There is no detailed breakdown of where the money is going.

Probably a very large part of the budget of Greenwich, Bromley and Lewisham’s PCTs is being drained away on the massive PFI payments for QEH and PRU and the PFI block at Lewisham.

There have been many studies to show that PFI newbuilds are almost unaffordable and that many existing health services are closed down in order to pay for them.

This already happened at QEH Woolwich in which it had to close a surgical ward in order to assist in the PFI payments.

Contracting out new ISTCs in QMH and Lewisham, and at least eight ‘urgent care centres’ to the private sector will also be expensive.

In conclusion:

One of the main reasons for the proposed ‘reconfiguration’ of services in outer South East London is to do with paying for the current PFIs at QMH, PRU and Lewisham and future private contracts for ISTCs at Lewisham and QMH and eight urgent care centres.

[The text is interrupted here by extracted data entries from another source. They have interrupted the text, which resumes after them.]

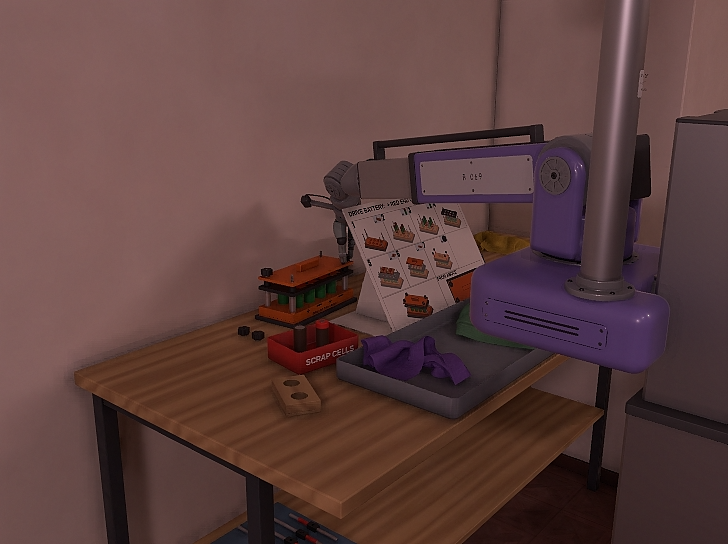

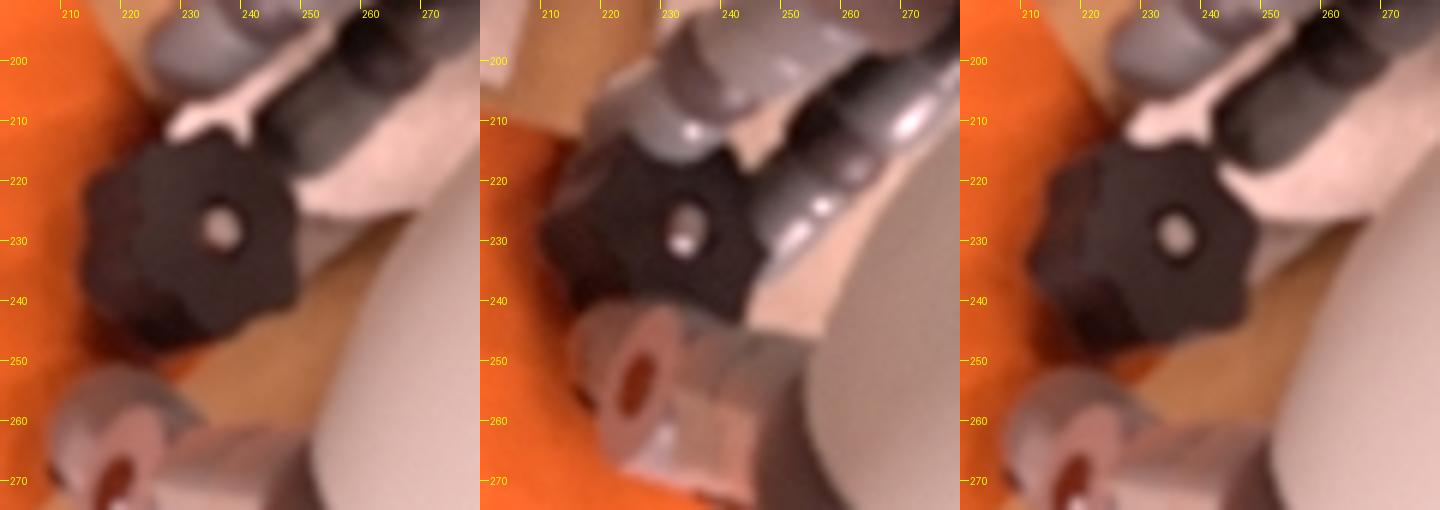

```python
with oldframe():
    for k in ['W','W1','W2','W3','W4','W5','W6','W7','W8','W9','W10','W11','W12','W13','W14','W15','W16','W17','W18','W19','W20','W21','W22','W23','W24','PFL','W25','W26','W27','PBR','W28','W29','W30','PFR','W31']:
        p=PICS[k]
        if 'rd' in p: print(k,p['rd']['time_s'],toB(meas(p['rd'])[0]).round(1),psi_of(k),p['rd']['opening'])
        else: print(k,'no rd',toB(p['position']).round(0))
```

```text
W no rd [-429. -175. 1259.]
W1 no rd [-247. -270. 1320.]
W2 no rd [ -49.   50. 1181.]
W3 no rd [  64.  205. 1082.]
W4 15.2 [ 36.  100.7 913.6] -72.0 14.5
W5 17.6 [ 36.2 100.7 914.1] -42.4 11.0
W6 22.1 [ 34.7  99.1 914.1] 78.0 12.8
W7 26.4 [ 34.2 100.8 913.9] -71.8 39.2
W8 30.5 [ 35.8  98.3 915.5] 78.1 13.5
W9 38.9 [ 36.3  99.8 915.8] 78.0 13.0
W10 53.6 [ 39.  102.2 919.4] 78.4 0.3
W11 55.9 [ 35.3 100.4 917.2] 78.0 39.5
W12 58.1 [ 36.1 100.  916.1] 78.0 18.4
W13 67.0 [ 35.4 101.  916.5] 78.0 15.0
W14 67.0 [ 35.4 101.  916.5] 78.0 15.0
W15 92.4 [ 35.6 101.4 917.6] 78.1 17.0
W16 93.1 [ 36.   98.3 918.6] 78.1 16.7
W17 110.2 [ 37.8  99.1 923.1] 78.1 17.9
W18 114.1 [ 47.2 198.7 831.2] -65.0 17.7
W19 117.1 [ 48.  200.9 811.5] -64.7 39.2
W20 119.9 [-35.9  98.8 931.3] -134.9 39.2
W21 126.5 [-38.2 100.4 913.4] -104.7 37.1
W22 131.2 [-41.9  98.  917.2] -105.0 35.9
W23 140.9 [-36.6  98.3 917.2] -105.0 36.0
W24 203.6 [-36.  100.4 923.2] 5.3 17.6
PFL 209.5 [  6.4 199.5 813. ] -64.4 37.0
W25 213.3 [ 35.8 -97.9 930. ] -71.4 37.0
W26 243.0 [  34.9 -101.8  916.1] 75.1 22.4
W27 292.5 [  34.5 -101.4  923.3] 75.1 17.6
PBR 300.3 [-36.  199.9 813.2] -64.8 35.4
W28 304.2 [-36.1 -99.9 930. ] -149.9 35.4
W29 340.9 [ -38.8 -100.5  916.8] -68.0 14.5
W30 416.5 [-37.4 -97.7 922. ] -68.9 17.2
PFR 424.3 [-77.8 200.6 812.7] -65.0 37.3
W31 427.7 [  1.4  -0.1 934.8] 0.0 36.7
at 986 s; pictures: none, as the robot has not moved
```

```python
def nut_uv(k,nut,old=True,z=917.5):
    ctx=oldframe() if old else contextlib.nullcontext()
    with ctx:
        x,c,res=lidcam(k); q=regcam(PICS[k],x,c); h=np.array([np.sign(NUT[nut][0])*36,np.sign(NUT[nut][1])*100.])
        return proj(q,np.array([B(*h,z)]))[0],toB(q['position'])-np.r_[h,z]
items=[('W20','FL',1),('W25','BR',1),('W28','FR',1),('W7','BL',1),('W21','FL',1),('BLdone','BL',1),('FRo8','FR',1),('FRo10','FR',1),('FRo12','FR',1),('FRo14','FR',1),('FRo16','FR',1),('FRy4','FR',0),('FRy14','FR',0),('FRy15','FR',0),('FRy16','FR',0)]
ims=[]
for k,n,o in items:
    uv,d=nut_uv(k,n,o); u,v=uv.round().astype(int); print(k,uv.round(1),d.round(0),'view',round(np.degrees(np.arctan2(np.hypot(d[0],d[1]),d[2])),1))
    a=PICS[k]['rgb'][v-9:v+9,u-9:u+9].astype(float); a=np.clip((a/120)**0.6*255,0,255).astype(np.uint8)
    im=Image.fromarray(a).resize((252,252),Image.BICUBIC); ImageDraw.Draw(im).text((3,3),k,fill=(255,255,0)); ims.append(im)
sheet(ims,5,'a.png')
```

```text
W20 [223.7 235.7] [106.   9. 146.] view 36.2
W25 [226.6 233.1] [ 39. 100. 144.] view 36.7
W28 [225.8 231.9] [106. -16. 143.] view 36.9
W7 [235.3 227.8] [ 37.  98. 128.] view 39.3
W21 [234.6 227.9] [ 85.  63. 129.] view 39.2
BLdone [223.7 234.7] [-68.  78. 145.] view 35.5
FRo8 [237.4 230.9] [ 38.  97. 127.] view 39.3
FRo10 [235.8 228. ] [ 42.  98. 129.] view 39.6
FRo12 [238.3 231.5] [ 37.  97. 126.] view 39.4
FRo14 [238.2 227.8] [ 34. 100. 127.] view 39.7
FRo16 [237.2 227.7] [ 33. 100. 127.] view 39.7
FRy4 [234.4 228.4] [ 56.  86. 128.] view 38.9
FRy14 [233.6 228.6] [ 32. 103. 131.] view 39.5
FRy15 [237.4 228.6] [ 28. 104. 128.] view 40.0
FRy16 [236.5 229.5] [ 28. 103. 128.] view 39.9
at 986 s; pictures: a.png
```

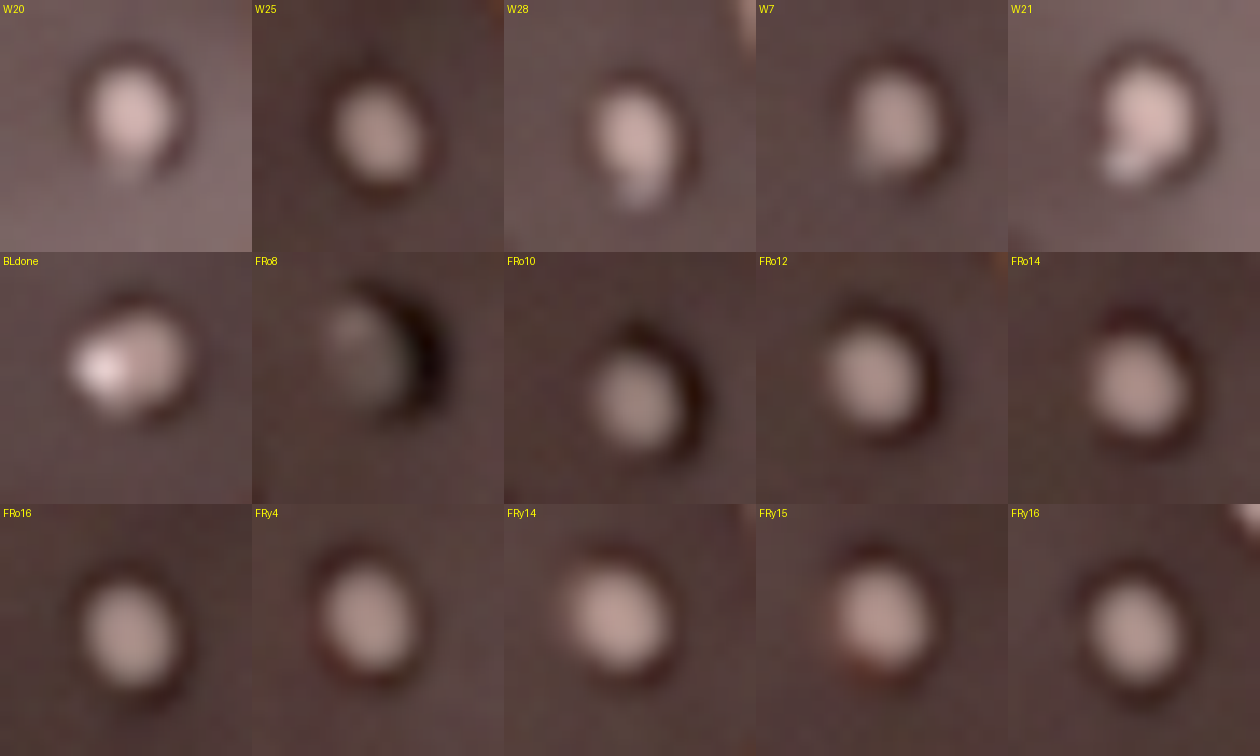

High quality consultant-led acute services are being sacrificed to further Gordon Brown’s Darzi privatisation plan for London.

Patients are going to suffer a massive loss of acute hospitals’ services and reduced GP care, in return for inferior care in privatised facilities. Lives are being put at risk on the altar of contracts for the private sector.

These plans must be defeated by trade union and community action.

There has to be the biggest ever campaign to mobilise the residents patients staff and trade unions in South East London to keep all the outer South East London Hospitals open as fully functioning District General Hospitals with all acute services at each site. The privateers must be kept out.

These issues must be taken up in the unions nationally and joint action with the other public sector unions organised to get rid of this government.